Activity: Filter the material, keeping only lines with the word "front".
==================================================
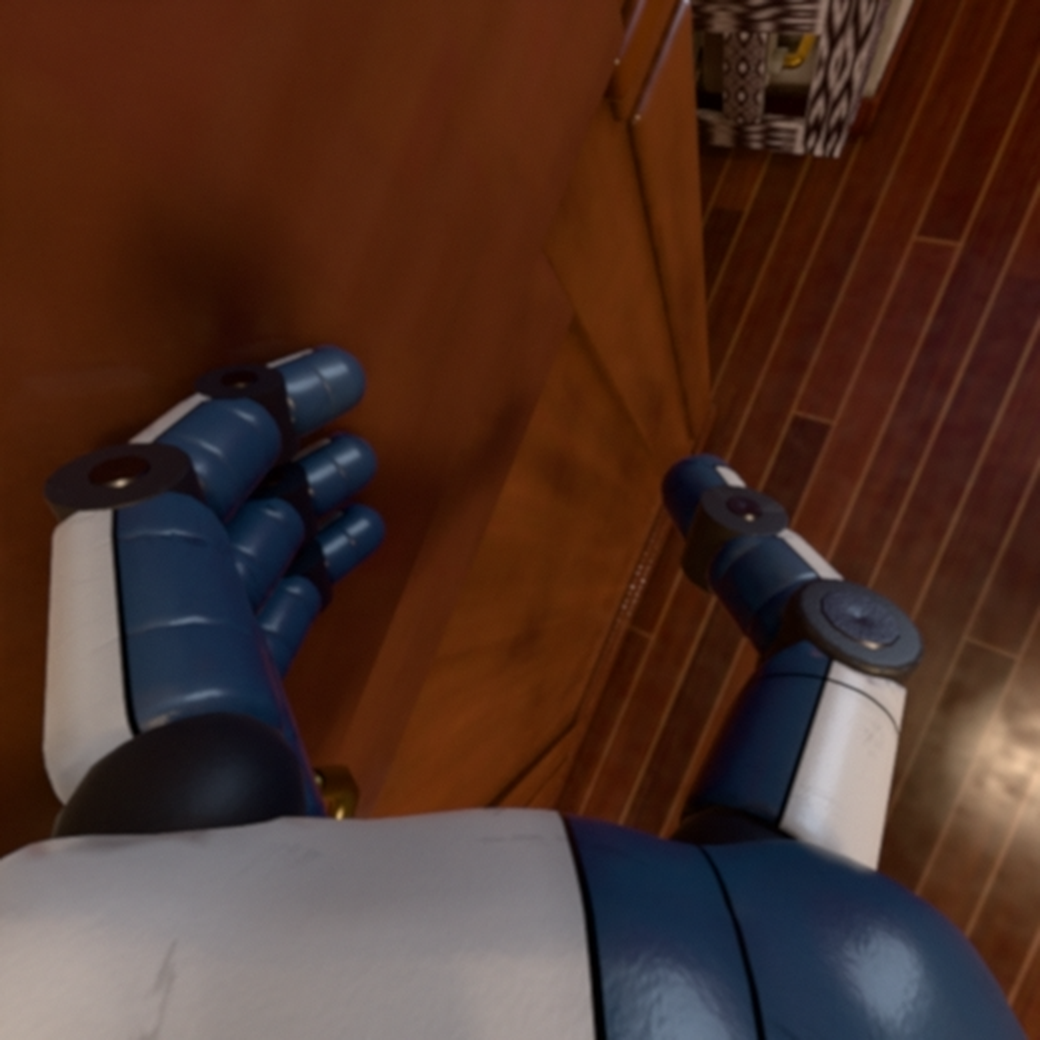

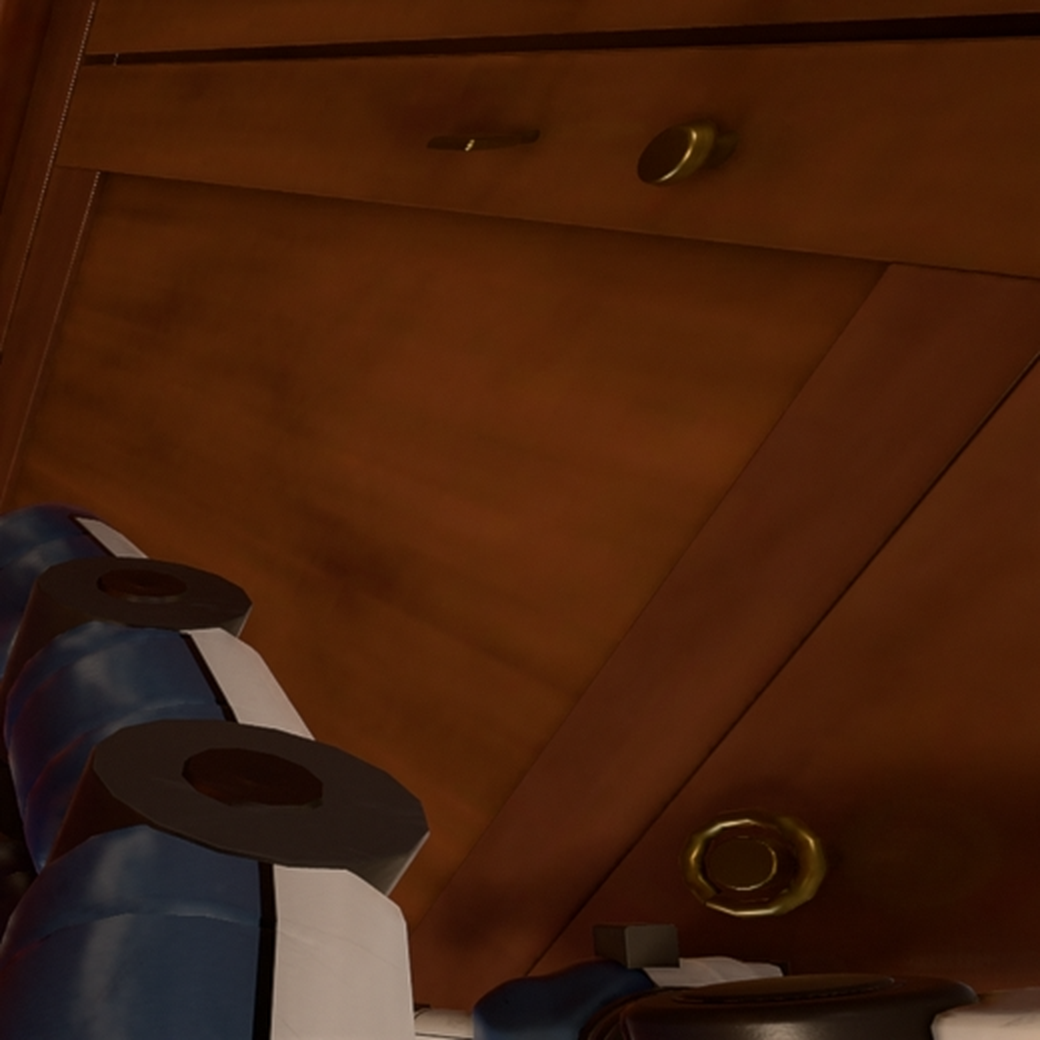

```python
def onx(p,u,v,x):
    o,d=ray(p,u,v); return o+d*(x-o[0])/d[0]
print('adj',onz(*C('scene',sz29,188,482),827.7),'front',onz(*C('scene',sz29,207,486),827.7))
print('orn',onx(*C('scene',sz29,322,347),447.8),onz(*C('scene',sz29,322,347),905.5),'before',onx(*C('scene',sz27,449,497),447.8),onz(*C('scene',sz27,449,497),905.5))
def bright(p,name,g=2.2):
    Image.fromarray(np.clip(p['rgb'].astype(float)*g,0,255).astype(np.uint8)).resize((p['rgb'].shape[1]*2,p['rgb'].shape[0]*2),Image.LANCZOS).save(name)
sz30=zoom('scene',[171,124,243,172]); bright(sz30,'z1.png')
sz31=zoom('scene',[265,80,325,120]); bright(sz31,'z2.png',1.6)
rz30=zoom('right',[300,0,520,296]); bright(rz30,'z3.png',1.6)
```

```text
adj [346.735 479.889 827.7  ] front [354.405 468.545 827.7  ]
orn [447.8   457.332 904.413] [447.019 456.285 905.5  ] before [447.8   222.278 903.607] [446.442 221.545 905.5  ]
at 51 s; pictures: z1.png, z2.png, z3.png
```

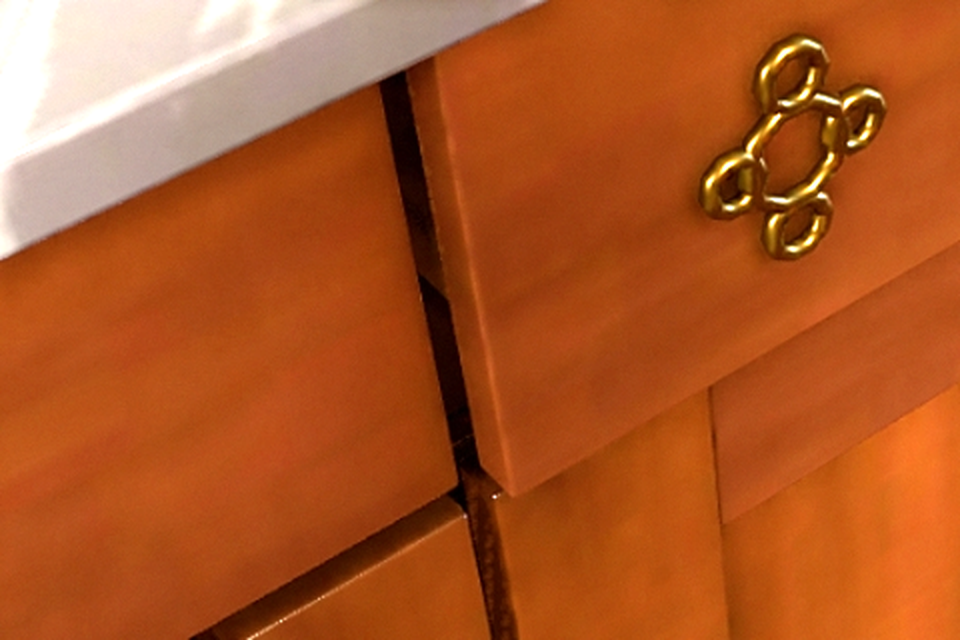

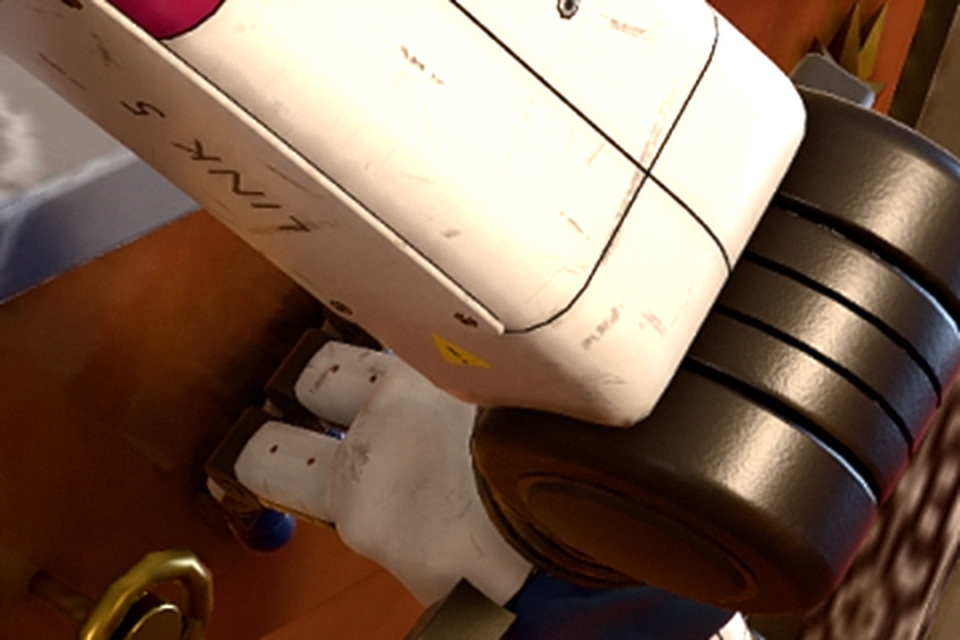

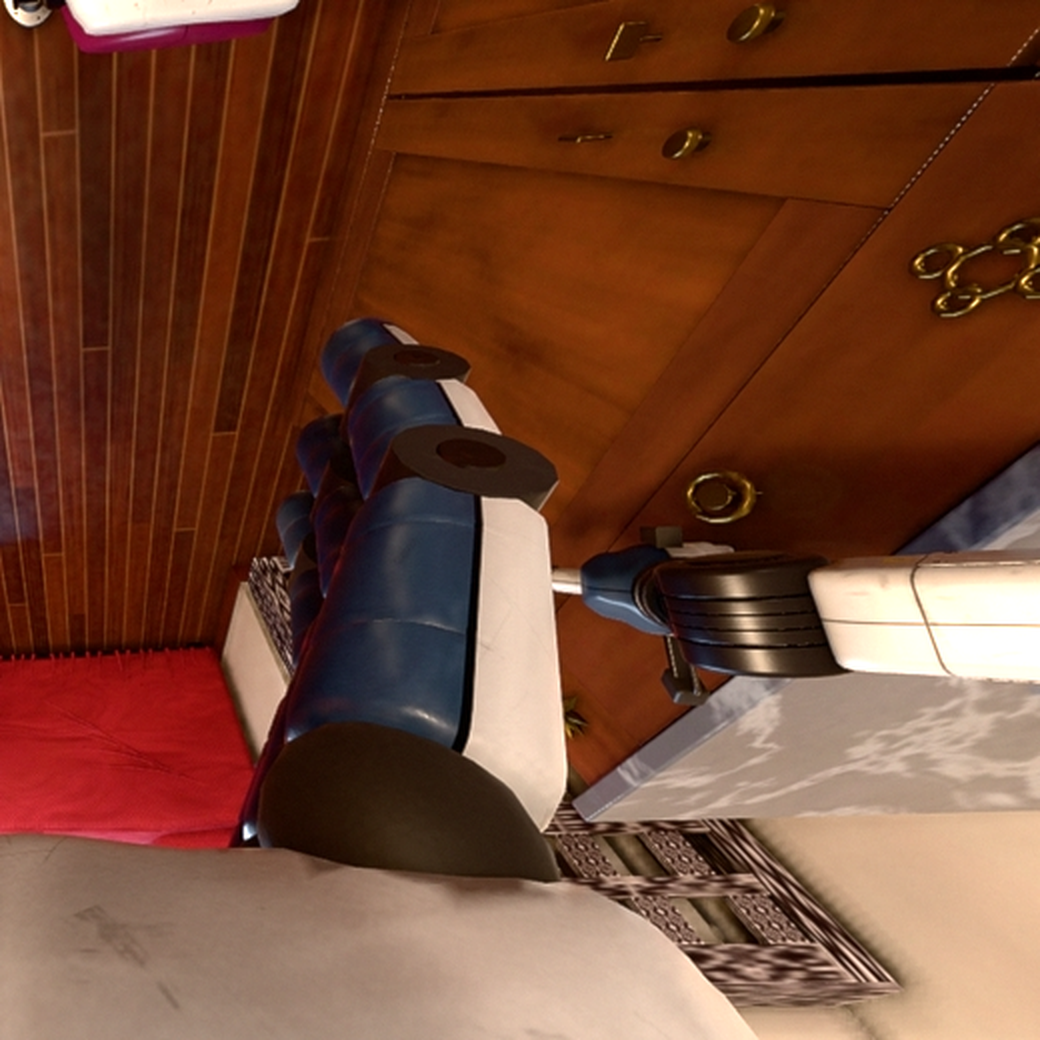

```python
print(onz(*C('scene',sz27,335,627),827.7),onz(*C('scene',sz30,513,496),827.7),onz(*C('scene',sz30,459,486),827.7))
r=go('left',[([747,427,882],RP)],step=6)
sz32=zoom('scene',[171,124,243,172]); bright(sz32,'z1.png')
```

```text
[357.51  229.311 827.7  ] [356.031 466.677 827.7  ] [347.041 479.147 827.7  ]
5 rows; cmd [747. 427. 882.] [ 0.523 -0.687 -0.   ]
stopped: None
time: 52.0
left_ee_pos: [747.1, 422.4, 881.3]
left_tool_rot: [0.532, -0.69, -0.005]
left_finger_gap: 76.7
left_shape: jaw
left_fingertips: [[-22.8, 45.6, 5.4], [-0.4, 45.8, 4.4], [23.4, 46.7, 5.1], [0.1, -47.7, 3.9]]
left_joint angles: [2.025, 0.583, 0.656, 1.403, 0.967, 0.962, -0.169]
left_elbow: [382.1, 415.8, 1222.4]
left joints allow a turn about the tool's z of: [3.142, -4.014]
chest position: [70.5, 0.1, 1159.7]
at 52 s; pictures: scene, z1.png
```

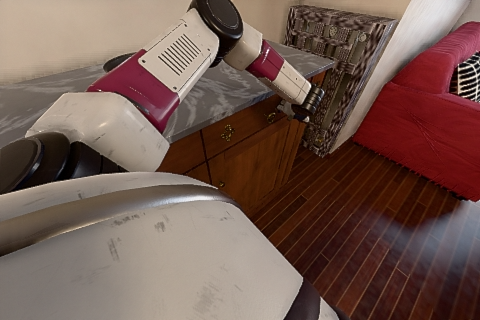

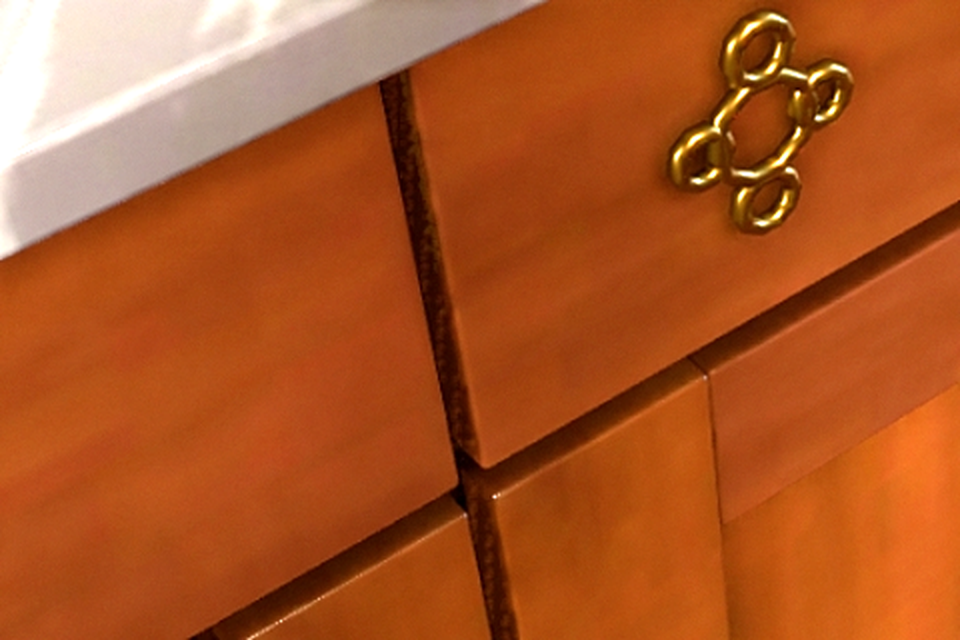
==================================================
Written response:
print('adj',onz(*C('scene',sz29,188,482),827.7),'front',onz(*C('scene',sz29,207,486),827.7))
adj [346.735 479.889 827.7  ] front [354.405 468.545 827.7  ]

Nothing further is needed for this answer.